COVID-19 Antibody Treatment
Regeneron gained widespread public attention in 2020 when it developed REGEN-COV, a cocktail of two monoclonal antibodies designed to neutralize the virus that causes COVID-19. The treatment became a household name in part because it was administered to then-President Donald Trump during his COVID-19 diagnosis. REGEN-COV received emergency use authorization from the FDA for patients at high risk of severe disease. The cocktail worked by using two antibodies that targeted different parts of the virus’s spike protein, reducing the chance that viral mutations could evade treatment. Its authorization was later revised as new variants emerged that reduced its effectiveness.
Large-Scale Genetics Research
Regeneron operates one of the largest genetics research programs in the industry through its Regeneron Genetics Center. The program has sequenced the exomes (the protein-coding portions of DNA) of nearly 3 million people, linking that genetic data to health records to find connections between specific gene variants and disease.

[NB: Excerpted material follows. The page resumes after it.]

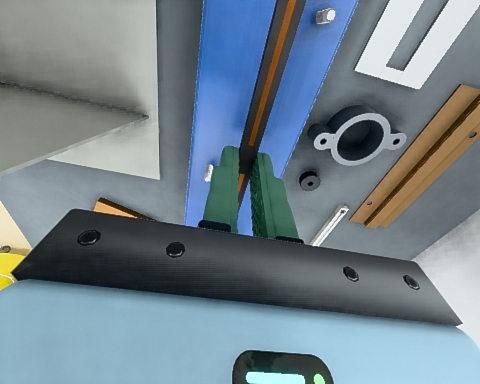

Several notable discoveries have come out of this effort. Researchers identified a rare mutation in the GPR75 gene, found through sequencing nearly 650,000 individuals, that is associated with a reduced risk of obesity. They also found rare mutations in two genes, CIDEB and HSD17B13, that protect against nonalcoholic liver disease. People carrying one mutated copy of CIDEB had a 53% lower risk of developing the serious form of fatty liver disease known as NASH. And by studying a founder population in the Orkney Islands, the team identified a specific mutation in the BRCA1 gene linked to breast and ovarian cancer. These kinds of findings feed directly into Regeneron’s drug development pipeline by highlighting new biological targets.

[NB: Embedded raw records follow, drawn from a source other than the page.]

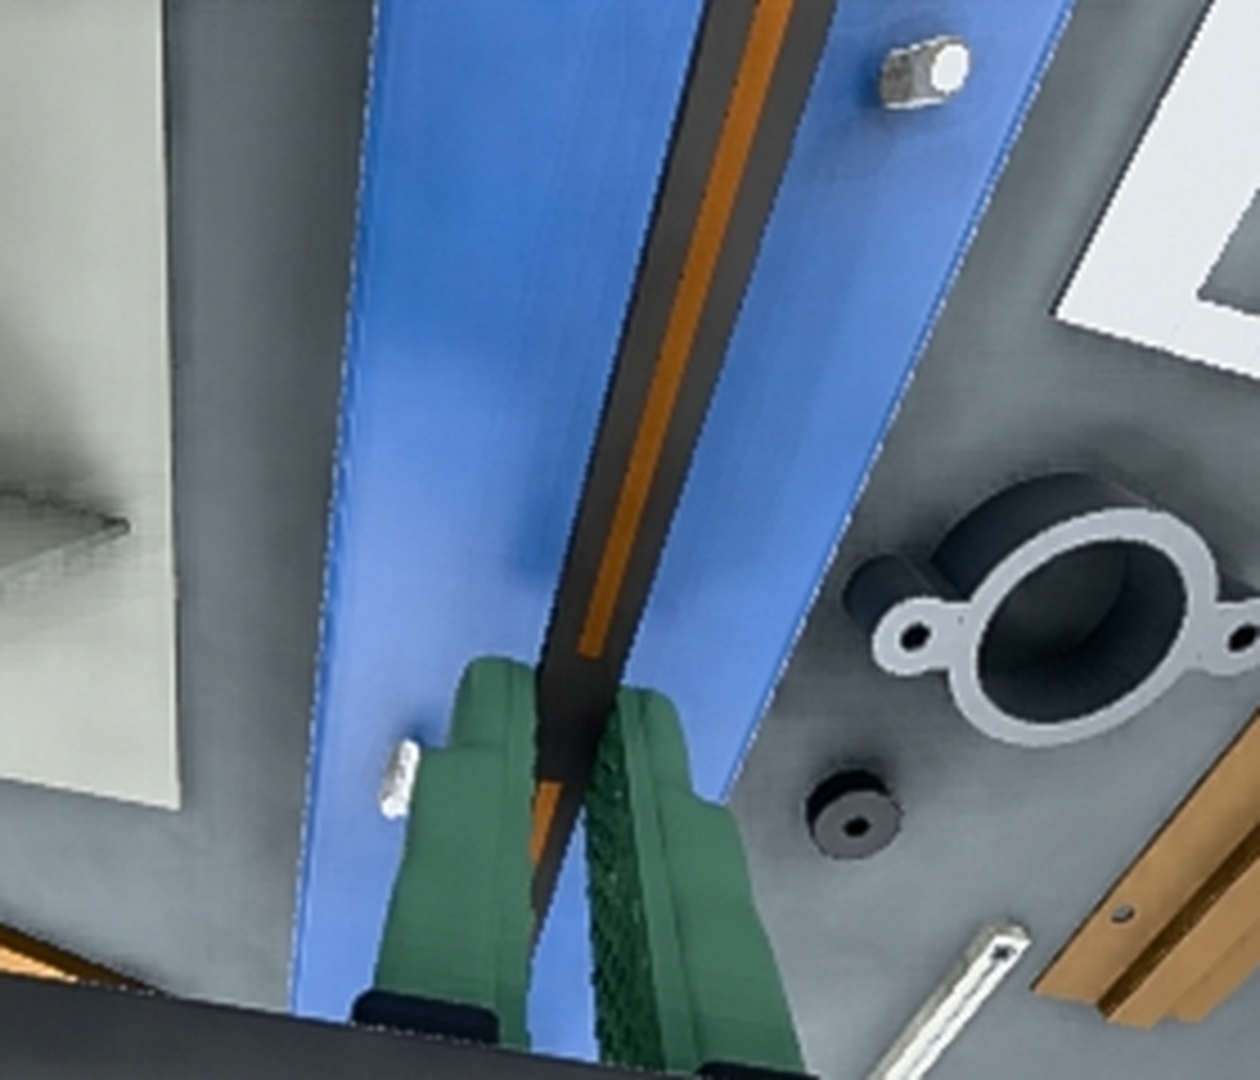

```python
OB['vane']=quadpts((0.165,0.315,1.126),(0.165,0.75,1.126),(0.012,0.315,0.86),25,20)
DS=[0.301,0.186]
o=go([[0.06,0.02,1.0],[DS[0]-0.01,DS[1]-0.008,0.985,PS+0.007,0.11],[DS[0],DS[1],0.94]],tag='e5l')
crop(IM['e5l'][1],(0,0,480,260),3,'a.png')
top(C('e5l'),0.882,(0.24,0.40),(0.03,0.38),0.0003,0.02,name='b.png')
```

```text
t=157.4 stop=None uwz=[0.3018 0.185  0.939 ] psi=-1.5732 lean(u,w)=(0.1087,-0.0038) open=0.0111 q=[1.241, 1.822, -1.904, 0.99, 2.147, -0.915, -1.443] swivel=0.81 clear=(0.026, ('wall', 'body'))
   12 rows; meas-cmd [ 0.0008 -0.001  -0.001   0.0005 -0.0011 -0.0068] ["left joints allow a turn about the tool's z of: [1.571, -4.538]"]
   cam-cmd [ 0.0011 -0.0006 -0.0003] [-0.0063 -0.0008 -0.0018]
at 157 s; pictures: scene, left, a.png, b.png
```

Oncology and the Pipeline Ahead
Regeneron has been expanding aggressively into cancer treatment. Its approved cancer drug, cemiplimab, treats advanced cutaneous squamous cell carcinoma (a type of skin cancer) by blocking PD-1, a protein that tumors exploit to hide from the immune system. The company is testing cemiplimab in additional cancers including lung cancer and liver cancer.

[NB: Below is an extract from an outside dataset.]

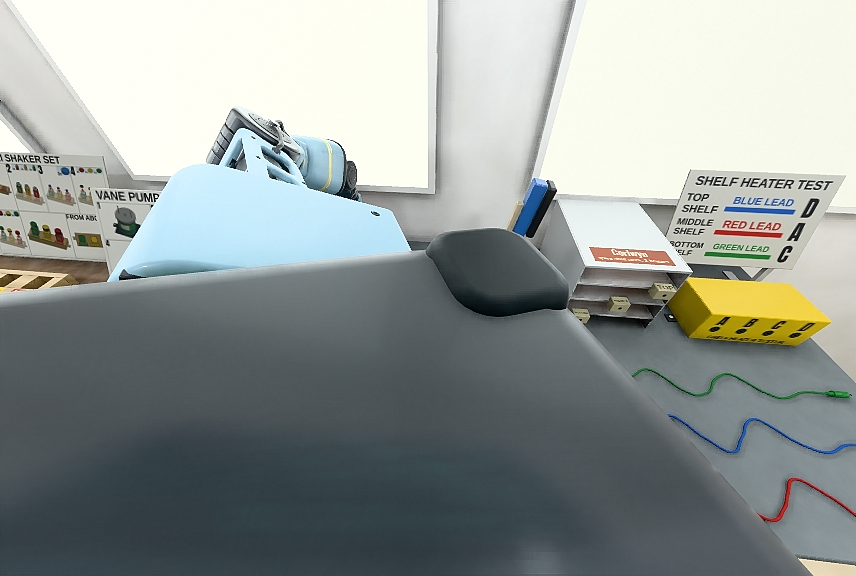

A large part of Regeneron’s oncology strategy relies on bispecific antibodies, engineered molecules designed to grab onto two different targets at once. For example, one candidate called linvoseltamab targets both a protein on myeloma cells and a protein on immune cells, essentially acting as a bridge that forces the immune system to attack the cancer. Others in development use similar two-target approaches for ovarian cancer, prostate cancer, and various lymphomas. The company has at least eight bispecific antibody programs in mid-to-late-stage clinical trials, making it one of the more ambitious oncology pipelines in biotech.
Company Culture and Industry Standing
Regeneron has been ranked the number one biopharmaceutical employer by Science magazine for three consecutive years, based on the journal’s annual survey of scientists working in the industry. The company, headquartered in Tarrytown, New York, has maintained a reputation for being unusually science-driven in its culture, with its leadership team composed largely of physician-scientists rather than career executives. Its full-year 2024 revenue reached $14.2 billion, an 8% increase over 2023, placing it among the top-tier standalone biotech companies globally.